Simon Tisdall
Zoom. La stupéfiante remarque du nouveau président philippin Rodrigo Duterte à propos de Barack Obama s’insère dans une longue tradition de langage, disons, peu diplomatique.
«Fils de p…» L’invective de Rodrigo Duterte, le nouvel autocrate philippin démocratiquement élu, à l’encontre du président américain Barack Obama a jeté un certain froid sur les relations entre Washington et Manille. Mais le choix des mots de Duterte n’est pas nouveau dans l’histoire du discours politique. Des insultes de tout type ont été utilisées par d’autres politiciens, dirigeants et figures populaires au moins depuis que la Grèce antique a inventé la démocratie.
Dans la première partie de Henry IV de Shakespeare, Falstaff qualifie le jeune prince de Galles, futur roi d’Angleterre, de «bite de taureau» et le prince réplique par un «fils de p… obèse». Pas trop différent de ce que, six cents ans plus tard, Duterte dira. D’ailleurs, Barack Obama, premier président noir des Etats-Unis, a eu le temps de s’habituer. On l’a accusé d’être un musulman converti et un membre des Black Panthers, d’avoir menti à propos de la mort d’Oussama Ben Laden, de financer ses campagnes avec l’argent de la drogue.
Un t-shirt électoral proclamait: «Quelque part au Kenya il manque l’idiot du village.» On se souvient que George Bush Sr., remplacé en 1992 par Bill Clinton et Al Gore, parlait de ses rivaux démocrates comme de «deux abrutis».

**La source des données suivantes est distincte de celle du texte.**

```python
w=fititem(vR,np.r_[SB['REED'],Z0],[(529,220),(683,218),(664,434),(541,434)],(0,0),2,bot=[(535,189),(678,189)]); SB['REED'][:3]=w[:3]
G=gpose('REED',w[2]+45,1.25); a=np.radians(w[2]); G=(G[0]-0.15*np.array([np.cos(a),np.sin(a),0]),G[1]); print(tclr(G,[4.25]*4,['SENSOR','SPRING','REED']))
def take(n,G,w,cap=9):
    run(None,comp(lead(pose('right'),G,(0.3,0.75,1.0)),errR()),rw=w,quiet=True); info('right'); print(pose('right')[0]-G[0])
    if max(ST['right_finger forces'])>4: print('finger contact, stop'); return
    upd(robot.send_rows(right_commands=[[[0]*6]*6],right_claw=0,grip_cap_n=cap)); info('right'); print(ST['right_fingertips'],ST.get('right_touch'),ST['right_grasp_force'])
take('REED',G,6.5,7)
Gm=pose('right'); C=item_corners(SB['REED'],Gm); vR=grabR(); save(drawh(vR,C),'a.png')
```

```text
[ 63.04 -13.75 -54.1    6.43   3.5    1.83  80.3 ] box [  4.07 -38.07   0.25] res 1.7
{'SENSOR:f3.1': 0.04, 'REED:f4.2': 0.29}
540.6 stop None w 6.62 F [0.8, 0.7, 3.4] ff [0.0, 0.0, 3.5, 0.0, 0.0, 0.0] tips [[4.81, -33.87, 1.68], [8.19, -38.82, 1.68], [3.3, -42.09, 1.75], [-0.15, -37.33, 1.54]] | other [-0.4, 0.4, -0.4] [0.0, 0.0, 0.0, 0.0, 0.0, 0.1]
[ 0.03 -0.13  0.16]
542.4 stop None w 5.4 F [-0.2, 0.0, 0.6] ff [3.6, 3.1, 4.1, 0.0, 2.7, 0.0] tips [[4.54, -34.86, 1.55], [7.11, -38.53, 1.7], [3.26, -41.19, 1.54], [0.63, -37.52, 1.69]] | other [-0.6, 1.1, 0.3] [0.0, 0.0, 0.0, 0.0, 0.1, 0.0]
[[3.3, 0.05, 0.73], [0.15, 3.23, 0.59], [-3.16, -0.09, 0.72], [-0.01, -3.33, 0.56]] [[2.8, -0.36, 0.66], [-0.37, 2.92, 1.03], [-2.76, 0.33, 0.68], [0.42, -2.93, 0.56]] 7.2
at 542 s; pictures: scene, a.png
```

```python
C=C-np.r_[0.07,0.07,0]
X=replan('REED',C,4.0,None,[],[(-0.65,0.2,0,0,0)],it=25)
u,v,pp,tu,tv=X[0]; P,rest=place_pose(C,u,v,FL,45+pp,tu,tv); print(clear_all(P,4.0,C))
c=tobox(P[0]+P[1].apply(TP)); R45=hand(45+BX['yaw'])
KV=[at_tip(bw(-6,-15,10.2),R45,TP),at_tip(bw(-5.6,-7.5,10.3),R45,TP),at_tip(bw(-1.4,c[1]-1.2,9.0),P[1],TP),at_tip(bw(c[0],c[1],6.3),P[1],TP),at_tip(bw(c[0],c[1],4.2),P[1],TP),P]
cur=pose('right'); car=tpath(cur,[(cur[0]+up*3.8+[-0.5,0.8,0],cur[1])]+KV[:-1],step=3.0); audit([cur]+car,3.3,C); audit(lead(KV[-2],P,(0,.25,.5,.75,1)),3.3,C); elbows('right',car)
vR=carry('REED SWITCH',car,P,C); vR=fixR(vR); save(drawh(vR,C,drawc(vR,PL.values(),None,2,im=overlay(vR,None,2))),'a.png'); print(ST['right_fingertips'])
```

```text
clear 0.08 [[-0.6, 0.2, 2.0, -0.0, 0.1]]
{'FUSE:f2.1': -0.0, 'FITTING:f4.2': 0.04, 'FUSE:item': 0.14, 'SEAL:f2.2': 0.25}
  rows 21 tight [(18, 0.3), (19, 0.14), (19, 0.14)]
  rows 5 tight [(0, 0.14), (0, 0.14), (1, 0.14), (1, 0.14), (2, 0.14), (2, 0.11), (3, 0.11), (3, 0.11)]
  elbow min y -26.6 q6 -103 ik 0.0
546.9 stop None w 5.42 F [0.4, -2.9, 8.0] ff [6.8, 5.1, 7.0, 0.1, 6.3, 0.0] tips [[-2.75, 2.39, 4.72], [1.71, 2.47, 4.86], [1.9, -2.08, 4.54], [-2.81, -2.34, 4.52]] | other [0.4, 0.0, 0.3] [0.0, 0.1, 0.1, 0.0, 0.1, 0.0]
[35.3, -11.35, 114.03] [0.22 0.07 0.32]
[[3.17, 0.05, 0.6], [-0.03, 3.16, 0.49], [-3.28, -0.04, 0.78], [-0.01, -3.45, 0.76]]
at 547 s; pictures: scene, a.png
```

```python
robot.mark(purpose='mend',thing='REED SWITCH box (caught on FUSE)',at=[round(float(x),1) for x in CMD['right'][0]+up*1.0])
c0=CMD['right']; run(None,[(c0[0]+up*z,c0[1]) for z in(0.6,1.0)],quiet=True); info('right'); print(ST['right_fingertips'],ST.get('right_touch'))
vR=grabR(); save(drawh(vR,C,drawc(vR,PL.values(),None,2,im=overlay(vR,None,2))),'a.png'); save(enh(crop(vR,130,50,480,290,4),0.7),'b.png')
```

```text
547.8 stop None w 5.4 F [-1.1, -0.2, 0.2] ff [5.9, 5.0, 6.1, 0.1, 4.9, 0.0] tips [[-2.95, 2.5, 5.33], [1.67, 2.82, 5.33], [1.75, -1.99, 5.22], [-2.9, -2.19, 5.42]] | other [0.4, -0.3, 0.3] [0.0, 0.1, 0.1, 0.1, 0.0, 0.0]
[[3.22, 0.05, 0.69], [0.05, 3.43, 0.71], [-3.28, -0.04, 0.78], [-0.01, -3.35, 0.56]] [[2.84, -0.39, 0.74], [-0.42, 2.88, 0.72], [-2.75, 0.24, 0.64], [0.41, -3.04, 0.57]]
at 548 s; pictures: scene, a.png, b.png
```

En France, Nicolas Sarkozy a réussi l’exploit d’insulter trois dirigeants alliés d’un coup lors d’un déjeuner officiel en 2009 en disant qu’Obama n’était «pas toujours à niveau quant aux prises de décision et à l’efficacité»; que le premier ministre espagnol José Luis Zapatero n’était «sans doute pas très intelligent» et qu’Angela Merkel ne comprenait pas bien la crise financière mondiale.
Les gaffes ont aussi été la spécialité de l’ex-maire de Londres Boris Johnson, aujourd’hui ministre des Affaires étrangères. Il a causé un scandale – et un éclat de rire – en Turquie en écrivant un limerick (poème humoristique de cinq vers rimés, ndlr), évoquant Recep Tayyip Erdogan en train d’honorer une chèvre.
Une arme de choix: le sexisme
Les rivalités historiques entre nations ont souvent incité leurs dirigeants à recourir à un vocabulaire indélicat. Napoléon traitait dédaigneusement les Anglais de «nation de boutiquiers», tandis que Jacques Chirac affirmait: «On ne peut se fier à des gens qui ont une cuisine aussi nulle. La seule chose qu’ils ont apportée à l’agriculture européenne, c’est la maladie de la vache folle.»
Le sexisme a souvent été une arme de choix. Accusé d’être en état d’ébriété à la Chambre des communes, Winston Churchill répliqua à la députée Bessie Braddock: «Ma chère, vous êtes laide. Pis, vous êtes affreusement laide. Mais demain je serai sobre et vous, vous resterez affreusement laide.»
Un mot de Sarkozy est entré dans le langage courant: lorsque, à la Foire de l’agriculture de Paris, un électeur refusa de serrer la main du nouveau président, il se vit gratifier d’un inélégant «Casse-toi, pauvre con, va».
Quiconque imagine que l’insulte en politique est un phénomène moderne devrait se pencher sur ce qu’a dû encaisser, successivement, un président américain du XIXe siècle, selon Geoffrey Stone, du Chicago Tribune: menteur, despote, usurpateur, voleur, monstre, parjure, ignare, tricheur, tyran, esprit du mal, lâche, bouffon, pirate, boucher, démon, monte-en-l’air et traître à la patrie!
Ce président-là était Abraham Lincoln, dont la réputation est manifestement remontée depuis.